TI plans 500–750 crore fresh investment in TI Clean Mobility

TI plans 500–750 crore fresh investment in TI Clean Mobility

TI plans 500–750 crore fresh investment in TI Clean Mobility
Tube Investments of India plans to invest 500–750 crore more in its EV arm, TI Clean Mobility, to scale operations and move towards break-even. The company aims to improve costs, expand distribution, and accelerate product development across EV segments.

 

Tube Investments of India (TII), the engineering flagship of the Murugappa Group, has announced plans to invest an additional ₹500–750 crore in its electric vehicle subsidiary, TI Clean Mobility, as it looks to scale up operations and move towards break-even despite initial delays and losses. The company has already invested around 750 crore in its EV business so far.

Speaking during the company’s Q3 FY26 earnings call, Vellayan Subbiah, Vice Chairman of Tube Investments, said that manufacturing capacity has now been established and early positive signs are emerging across several newly launched products. He added that this is the right time to double down on the EV business.

The proposed investment will be directed towards improving cost competitiveness, expanding the distribution network, and accelerating product development. Management is targeting EBITDA and cash flow break-even as the first milestone, before progressing towards sustainable profitability. The EV business reported a loss of ₹164.31 crore in the December 2025 quarter.
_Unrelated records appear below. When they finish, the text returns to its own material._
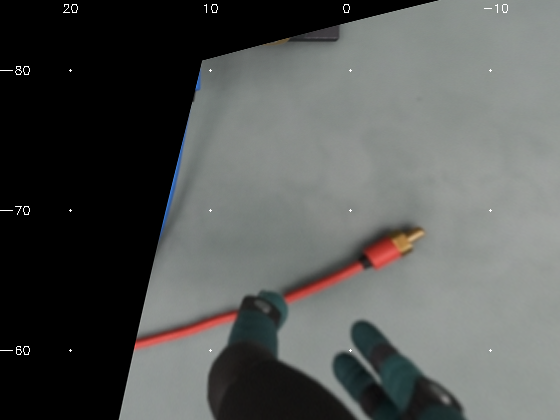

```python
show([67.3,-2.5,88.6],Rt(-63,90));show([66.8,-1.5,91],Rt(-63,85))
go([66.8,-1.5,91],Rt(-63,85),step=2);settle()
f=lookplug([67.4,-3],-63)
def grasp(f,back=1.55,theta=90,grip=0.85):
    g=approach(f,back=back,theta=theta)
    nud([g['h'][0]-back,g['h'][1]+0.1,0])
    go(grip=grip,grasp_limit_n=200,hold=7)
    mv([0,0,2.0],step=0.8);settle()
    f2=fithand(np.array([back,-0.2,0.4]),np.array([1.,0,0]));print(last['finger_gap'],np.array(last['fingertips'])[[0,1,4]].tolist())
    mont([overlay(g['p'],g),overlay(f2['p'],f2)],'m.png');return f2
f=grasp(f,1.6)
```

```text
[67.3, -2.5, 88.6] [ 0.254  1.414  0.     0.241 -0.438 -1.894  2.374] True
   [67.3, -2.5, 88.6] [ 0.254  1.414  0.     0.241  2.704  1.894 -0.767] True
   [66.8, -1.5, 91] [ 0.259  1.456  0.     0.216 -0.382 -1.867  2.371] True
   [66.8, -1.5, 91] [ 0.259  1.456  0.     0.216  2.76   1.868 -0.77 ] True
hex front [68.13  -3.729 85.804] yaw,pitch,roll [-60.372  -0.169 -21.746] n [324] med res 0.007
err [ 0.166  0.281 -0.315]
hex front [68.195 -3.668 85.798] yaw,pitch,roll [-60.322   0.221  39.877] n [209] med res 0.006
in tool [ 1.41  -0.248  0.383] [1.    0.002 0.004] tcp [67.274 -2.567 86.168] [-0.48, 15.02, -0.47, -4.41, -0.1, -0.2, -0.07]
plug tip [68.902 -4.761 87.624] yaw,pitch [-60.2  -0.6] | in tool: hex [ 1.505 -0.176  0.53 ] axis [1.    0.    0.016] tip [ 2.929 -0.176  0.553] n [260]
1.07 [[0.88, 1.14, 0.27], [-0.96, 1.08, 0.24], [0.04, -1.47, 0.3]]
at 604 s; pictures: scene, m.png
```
While acknowledging that scaling up the EV business is taking longer than initially expected, the management reiterated its long-term commitment, citing strong growth potential and a gradual shift from internal combustion engine (ICE) vehicles to electric mobility across its target segments.

TI Clean Mobility currently operates across four EV segments—electric three-wheelers, small commercial vehicles (SCVs), medium and heavy commercial vehicles (M&HCVs), and electric tractors. According to the management, heavy trucks and three-wheelers are expected to achieve break-even first, followed by SCVs and tractors.
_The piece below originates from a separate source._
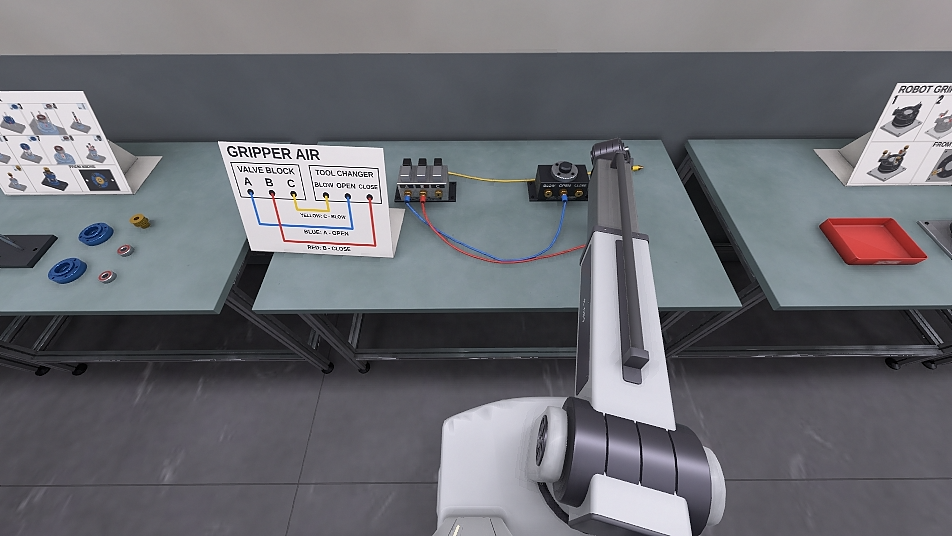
During the December quarter, the company sold 1,816 electric three-wheelers, 301 electric SCVs, 56 electric heavy trucks, and 29 electric tractors. In the electric heavy truck segment, TI Clean Mobility said it holds a market share of over 40 per cent and is developing segment-specific use cases, such as cement logistics, to drive adoption.
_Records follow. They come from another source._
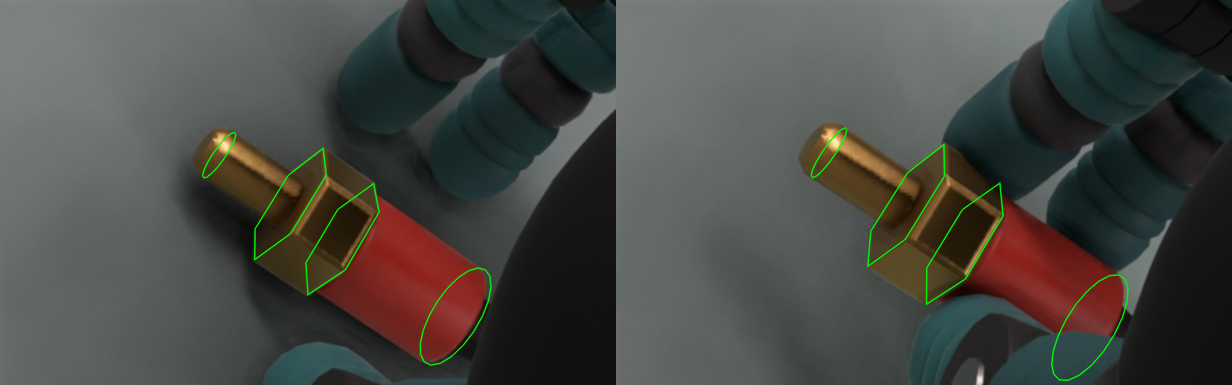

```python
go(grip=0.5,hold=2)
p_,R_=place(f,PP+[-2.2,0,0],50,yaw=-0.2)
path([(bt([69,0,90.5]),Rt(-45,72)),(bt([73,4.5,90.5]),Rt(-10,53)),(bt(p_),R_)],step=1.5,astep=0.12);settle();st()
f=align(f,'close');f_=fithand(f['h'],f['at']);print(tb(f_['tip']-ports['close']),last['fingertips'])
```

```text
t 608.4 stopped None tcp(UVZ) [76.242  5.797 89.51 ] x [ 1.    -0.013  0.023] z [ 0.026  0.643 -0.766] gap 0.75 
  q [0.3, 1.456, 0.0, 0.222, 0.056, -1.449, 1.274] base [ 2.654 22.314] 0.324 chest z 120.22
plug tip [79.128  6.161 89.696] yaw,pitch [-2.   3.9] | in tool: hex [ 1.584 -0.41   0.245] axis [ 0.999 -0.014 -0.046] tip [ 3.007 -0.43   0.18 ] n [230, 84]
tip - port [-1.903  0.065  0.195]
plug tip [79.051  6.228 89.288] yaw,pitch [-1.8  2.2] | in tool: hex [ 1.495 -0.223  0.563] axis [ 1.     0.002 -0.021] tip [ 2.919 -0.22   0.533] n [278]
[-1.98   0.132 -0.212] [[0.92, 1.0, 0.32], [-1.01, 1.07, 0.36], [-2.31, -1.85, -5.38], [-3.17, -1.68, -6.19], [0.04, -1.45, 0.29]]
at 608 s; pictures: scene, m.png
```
In the electric three-wheeler segment, the company has built a dealership network of 117 outlets, covering around 65–70 per cent of the industry’s total addressable market. However, competition has intensified with established players such as Mahindra and Piaggio. To strengthen its position, the company is focusing on reducing bill-of-materials (BOM) costs, deepening dealer engagement, and launching products in key power categories.

TI Clean Mobility is also witnessing encouraging traction in the electric small commercial vehicle segment, where market adoption remains at an early stage. In the heavy commercial vehicle space, the company is targeting specific industry verticals such as cement and logistics by developing tailored solutions aligned with customer requirements.